One item to keep an eye on: new contract 0x236fe2478d9b98db60f71370a4e72bc8825222d9 appeared ~31 hours ago and has already processed 1.6K txs from 1 unique caller with a 16% failure rate—classic “single-actor automation” behavior. That’s not inherently bad (could be a bot, keeper, or stress-testing), but it’s the kind of pattern that can produce sharp micro-bursts and localized reverts.

The Takeaway

May 11 was a healthy, workmanlike Monday: modestly higher activity versus Sunday, with usage led by Kumbaya’s broad caller base and a mix of smaller, more automated-looking flows elsewhere. The only real oddities were the two short spikes—especially the gas burst concentrated in a single contract—which are worth monitoring for repeat behavior.

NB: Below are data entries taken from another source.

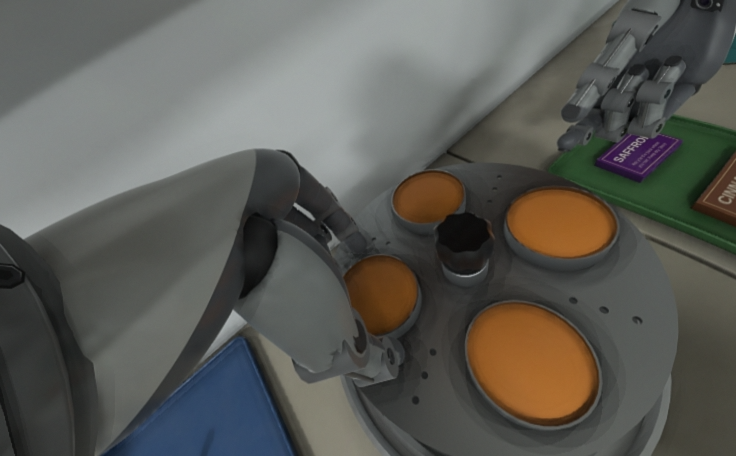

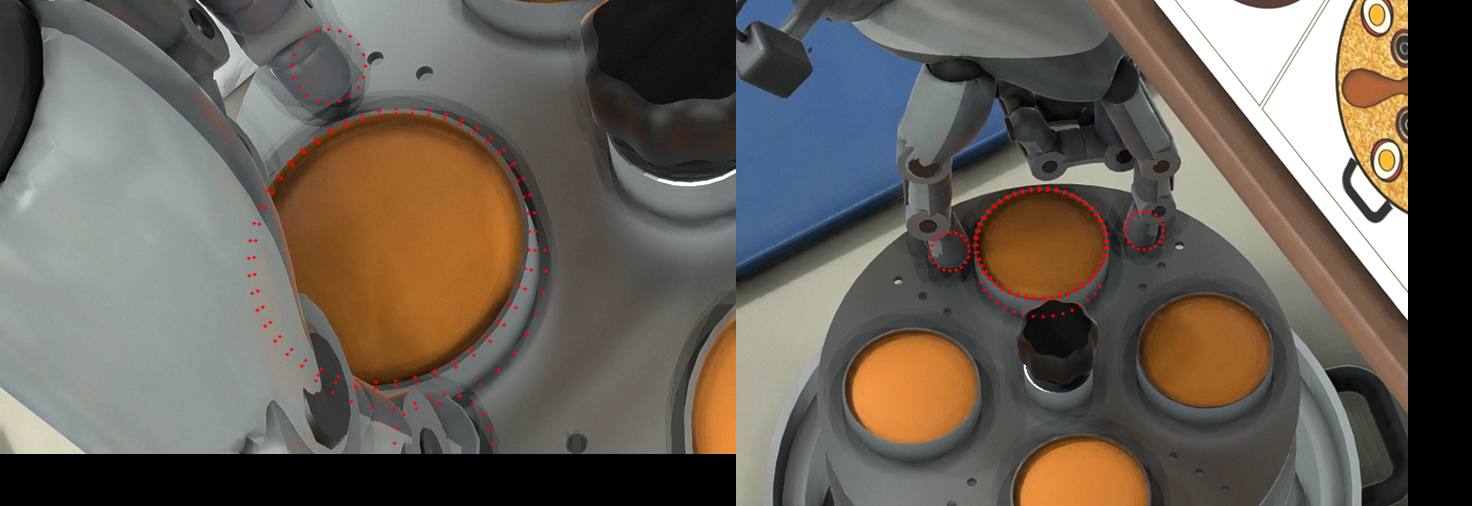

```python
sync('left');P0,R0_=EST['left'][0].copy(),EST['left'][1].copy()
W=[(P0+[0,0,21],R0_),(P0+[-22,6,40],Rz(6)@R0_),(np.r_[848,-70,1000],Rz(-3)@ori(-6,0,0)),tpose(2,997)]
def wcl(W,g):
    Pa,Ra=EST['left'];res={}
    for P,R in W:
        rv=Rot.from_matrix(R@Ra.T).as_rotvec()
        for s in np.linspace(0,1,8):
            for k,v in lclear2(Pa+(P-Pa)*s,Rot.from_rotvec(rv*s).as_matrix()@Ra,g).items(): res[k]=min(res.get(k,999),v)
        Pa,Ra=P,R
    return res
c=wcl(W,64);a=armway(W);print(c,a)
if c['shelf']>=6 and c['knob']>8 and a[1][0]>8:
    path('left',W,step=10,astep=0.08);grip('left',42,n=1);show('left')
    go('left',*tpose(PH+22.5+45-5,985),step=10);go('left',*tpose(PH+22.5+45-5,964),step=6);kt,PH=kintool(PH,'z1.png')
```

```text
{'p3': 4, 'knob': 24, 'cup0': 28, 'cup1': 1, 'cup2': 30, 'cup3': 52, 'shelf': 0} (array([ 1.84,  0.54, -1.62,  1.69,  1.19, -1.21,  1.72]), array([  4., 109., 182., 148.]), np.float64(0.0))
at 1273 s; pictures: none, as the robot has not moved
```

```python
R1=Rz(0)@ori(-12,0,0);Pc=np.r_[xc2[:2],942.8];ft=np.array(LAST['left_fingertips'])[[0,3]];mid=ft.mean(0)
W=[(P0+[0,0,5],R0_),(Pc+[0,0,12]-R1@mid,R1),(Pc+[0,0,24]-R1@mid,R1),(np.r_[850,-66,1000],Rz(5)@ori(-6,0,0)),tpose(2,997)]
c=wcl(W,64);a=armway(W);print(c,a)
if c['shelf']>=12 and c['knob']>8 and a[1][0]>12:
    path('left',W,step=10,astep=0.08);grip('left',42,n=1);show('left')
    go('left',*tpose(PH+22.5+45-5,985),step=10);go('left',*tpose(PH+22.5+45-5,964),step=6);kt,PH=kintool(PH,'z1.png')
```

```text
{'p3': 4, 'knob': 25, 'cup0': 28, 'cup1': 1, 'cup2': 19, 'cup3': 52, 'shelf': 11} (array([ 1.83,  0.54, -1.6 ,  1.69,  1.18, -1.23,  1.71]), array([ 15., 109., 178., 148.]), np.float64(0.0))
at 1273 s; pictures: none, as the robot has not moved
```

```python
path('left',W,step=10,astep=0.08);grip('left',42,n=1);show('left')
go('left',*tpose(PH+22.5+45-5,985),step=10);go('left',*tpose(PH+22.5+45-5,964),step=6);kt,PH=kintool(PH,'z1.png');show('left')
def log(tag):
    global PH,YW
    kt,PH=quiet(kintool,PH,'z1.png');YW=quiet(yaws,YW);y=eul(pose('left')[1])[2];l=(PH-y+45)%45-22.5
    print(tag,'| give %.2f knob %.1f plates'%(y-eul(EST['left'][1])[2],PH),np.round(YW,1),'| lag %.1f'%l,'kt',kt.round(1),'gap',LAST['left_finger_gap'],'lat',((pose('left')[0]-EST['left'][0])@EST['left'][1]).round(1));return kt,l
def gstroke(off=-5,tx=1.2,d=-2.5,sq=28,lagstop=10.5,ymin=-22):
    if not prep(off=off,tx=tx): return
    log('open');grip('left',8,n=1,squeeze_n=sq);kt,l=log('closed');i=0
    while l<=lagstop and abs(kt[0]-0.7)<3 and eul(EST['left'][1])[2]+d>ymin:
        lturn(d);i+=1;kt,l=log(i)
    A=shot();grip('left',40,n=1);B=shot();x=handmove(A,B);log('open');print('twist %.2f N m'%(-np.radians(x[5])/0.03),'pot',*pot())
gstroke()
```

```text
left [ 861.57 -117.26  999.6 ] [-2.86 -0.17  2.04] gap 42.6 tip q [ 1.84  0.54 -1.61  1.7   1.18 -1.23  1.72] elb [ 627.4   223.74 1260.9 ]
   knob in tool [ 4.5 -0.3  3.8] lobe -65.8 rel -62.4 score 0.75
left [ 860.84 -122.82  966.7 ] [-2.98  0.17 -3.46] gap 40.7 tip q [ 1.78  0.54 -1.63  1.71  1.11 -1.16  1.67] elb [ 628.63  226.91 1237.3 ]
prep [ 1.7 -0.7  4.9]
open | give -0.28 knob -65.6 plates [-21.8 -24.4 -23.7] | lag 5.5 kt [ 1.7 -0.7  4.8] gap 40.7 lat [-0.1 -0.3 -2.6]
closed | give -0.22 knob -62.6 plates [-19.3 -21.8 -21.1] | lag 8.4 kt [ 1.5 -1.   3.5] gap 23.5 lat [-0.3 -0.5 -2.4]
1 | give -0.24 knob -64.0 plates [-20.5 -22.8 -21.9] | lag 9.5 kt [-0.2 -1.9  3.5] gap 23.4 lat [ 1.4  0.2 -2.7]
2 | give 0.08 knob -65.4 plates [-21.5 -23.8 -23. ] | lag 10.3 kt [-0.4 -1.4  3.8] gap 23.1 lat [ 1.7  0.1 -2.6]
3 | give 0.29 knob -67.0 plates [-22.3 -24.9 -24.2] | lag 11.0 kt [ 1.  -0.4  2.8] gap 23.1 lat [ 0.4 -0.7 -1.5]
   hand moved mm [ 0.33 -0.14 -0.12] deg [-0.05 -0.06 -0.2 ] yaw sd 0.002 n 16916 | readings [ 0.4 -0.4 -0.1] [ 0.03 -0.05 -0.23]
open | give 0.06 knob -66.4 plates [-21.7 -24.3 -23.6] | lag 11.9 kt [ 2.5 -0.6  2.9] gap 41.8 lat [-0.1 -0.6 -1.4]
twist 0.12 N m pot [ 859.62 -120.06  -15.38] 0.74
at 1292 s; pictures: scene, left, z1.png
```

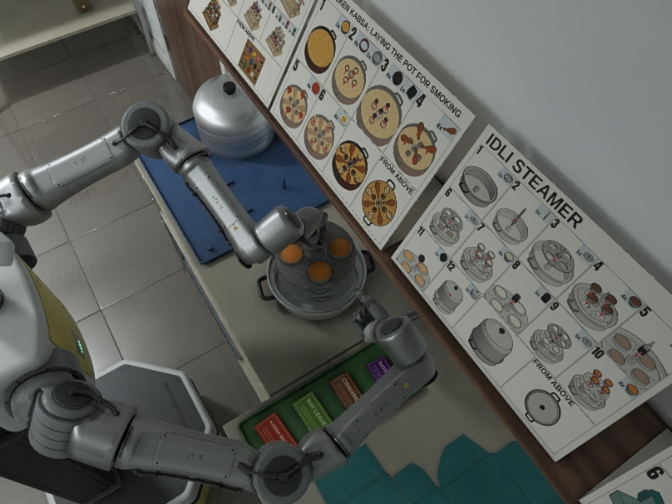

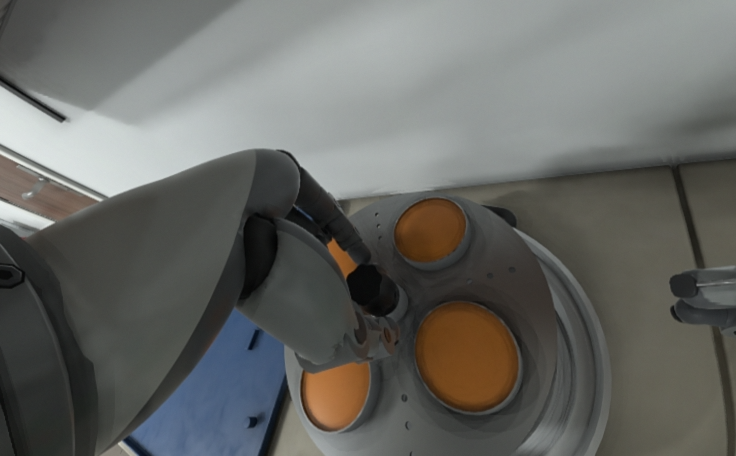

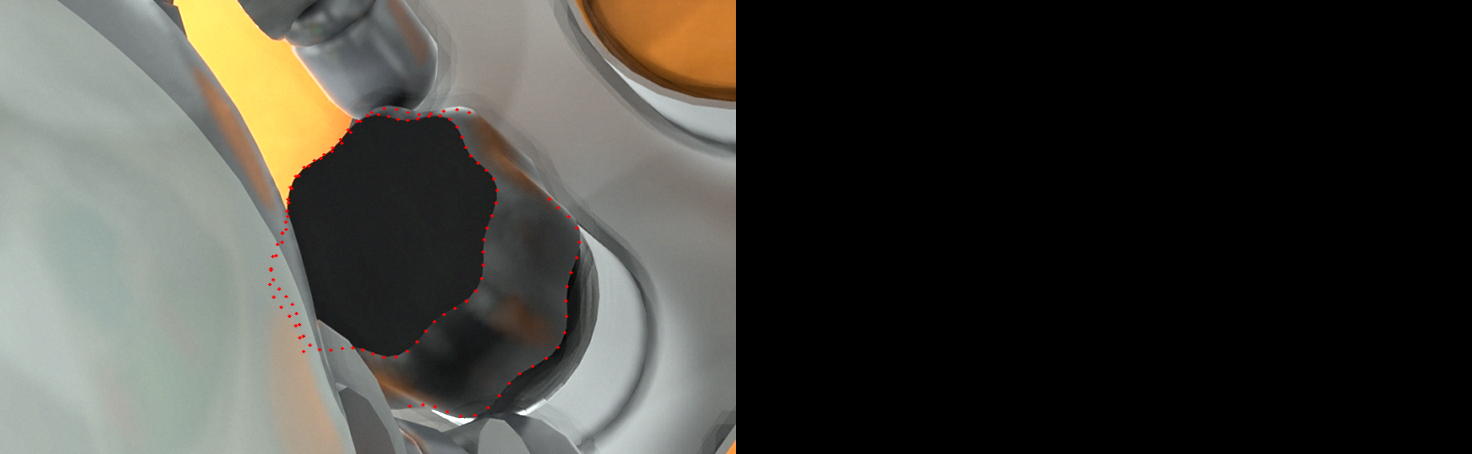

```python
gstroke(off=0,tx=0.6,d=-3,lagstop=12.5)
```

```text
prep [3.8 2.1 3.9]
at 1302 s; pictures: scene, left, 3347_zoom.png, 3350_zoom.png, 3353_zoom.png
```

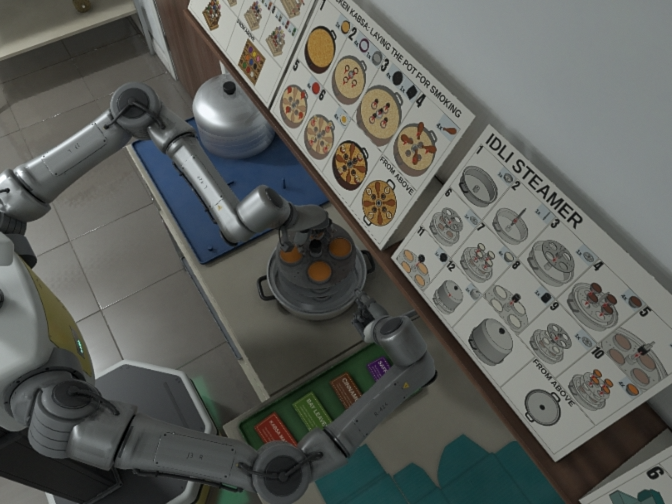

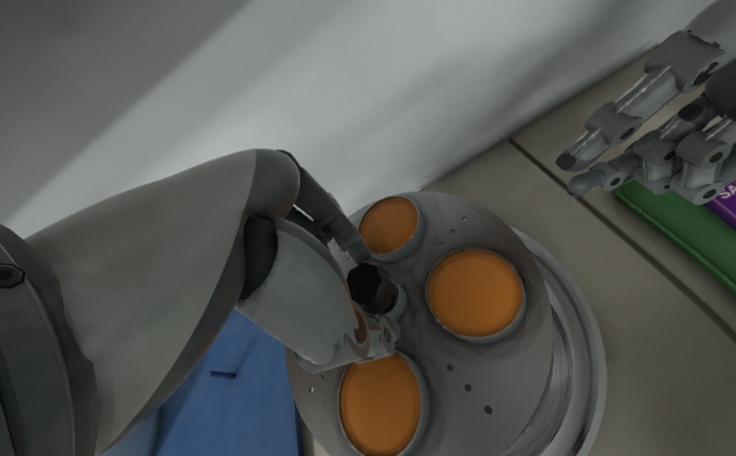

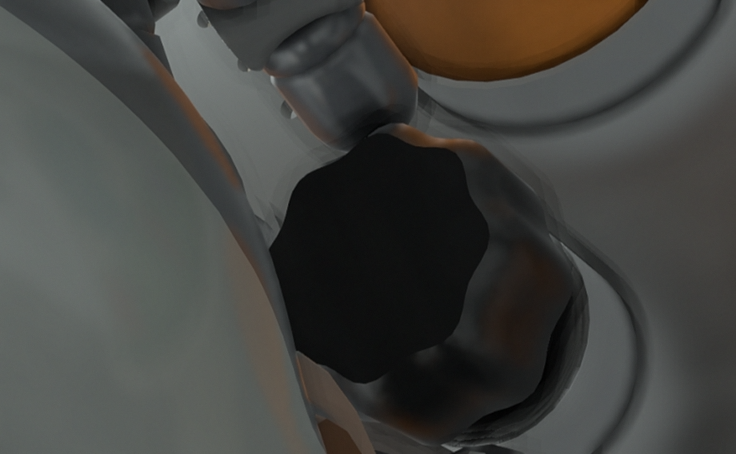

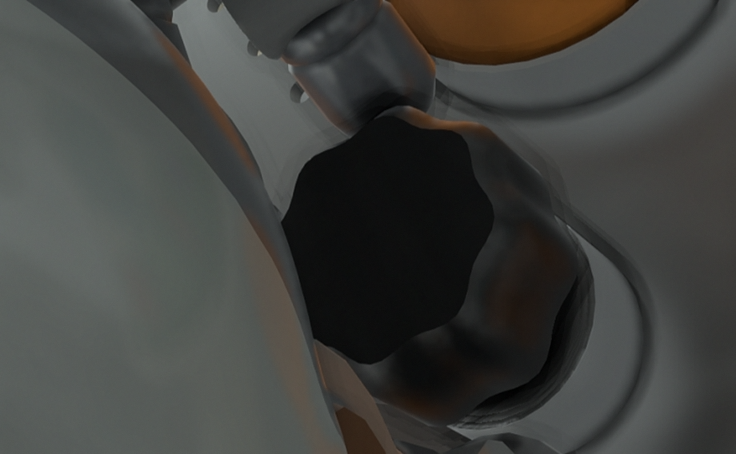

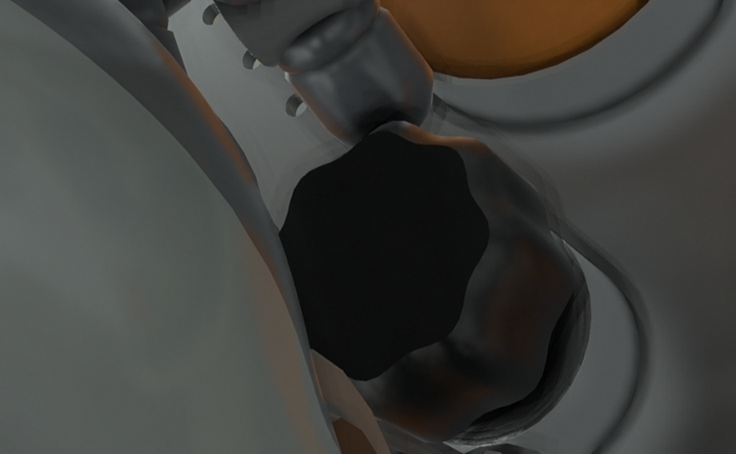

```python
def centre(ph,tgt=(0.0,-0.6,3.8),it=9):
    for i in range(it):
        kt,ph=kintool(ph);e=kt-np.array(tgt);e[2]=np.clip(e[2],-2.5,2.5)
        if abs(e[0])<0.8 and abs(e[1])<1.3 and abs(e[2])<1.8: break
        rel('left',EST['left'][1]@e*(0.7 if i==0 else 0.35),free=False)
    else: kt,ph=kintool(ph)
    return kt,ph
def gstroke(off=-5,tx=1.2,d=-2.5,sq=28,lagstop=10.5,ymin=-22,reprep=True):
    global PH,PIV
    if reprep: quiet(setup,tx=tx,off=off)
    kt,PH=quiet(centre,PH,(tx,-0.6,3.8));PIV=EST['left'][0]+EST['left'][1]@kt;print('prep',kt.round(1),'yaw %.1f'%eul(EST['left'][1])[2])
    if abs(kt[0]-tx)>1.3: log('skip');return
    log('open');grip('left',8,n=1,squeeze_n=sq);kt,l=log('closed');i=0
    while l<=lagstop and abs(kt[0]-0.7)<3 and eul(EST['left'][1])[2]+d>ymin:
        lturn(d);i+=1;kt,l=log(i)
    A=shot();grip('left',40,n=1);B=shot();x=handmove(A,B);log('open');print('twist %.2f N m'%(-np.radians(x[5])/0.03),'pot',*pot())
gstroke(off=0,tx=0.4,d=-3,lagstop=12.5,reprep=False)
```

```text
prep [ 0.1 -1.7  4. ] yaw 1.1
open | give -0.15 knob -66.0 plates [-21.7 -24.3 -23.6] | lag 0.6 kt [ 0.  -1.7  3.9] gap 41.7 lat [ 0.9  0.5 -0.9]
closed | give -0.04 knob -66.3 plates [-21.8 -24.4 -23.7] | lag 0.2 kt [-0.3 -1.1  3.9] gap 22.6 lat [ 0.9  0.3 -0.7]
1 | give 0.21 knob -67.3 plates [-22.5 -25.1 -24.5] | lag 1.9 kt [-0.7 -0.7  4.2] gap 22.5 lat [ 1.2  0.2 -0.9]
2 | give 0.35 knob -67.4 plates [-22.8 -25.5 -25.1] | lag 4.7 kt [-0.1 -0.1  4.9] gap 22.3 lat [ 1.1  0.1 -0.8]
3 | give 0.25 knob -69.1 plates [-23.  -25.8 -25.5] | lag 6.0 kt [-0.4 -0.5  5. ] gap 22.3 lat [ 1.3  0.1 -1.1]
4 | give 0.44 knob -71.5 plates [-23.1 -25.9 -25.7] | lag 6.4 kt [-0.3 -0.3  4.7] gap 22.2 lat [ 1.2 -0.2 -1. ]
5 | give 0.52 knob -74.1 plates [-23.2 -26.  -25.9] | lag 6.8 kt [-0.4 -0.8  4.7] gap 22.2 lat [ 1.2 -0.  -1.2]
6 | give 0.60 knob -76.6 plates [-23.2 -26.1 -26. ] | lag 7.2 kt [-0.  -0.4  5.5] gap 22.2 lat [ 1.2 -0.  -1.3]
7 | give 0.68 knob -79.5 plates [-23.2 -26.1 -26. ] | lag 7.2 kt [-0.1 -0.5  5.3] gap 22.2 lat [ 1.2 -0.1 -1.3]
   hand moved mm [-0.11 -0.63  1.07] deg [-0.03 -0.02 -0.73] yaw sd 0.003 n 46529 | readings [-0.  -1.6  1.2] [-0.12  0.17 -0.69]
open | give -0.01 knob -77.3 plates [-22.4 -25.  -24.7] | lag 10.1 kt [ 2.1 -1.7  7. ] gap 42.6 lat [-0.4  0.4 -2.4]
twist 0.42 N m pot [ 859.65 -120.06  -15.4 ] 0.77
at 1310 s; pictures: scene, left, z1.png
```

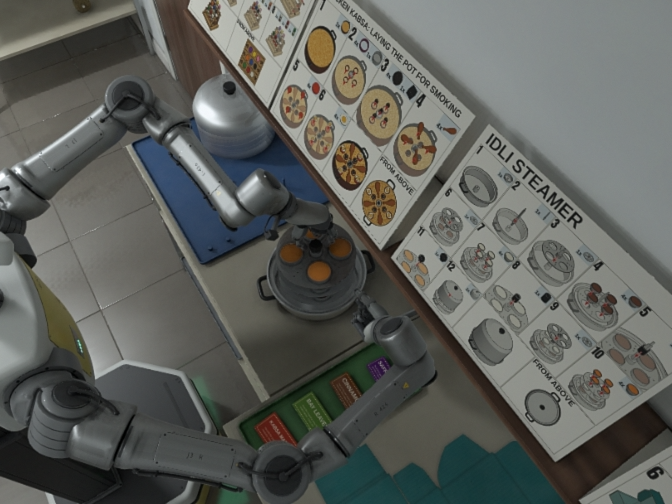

On the Road to TGE, nothing material moved: the “Live Mafia Apps” count remains at 6/10 (including Kumbaya and Showdown), while the USDM and fee-based triggers still show no progress. For the community tracking this closely, the day’s activity reinforces which apps are consistently active, but it didn’t shift the milestone math (megaeth.com/token).

Data sources: Analysis by MiniBlocks.io using on-chain MegaETH data. Market sentiment data from Alternative.me Crypto Fear & Greed Index. TVL and stablecoin data from DeFiLlama. TGE progress from megaeth.com.

Curious how this digest is made? Read about our AI-powered methodology.
This report is generated automatically by AI and may contain errors or inaccuracies. It is provided for informational purposes only and does not constitute financial, investment, or trading advice. MiniBlocks is an independent analytics platform and is not affiliated with, endorsed by, or promoting any project mentioned. Always verify data independently and do your own research.
About failure rates: This report covers raw network-level metrics. High failure rates for a contract or DApp do not necessarily indicate poor app quality. Common causes include bot activity (front-running, sniping), race conditions during launches and mints, intentional access gating, and rate-limiting mechanisms that deliberately reject excess transactions.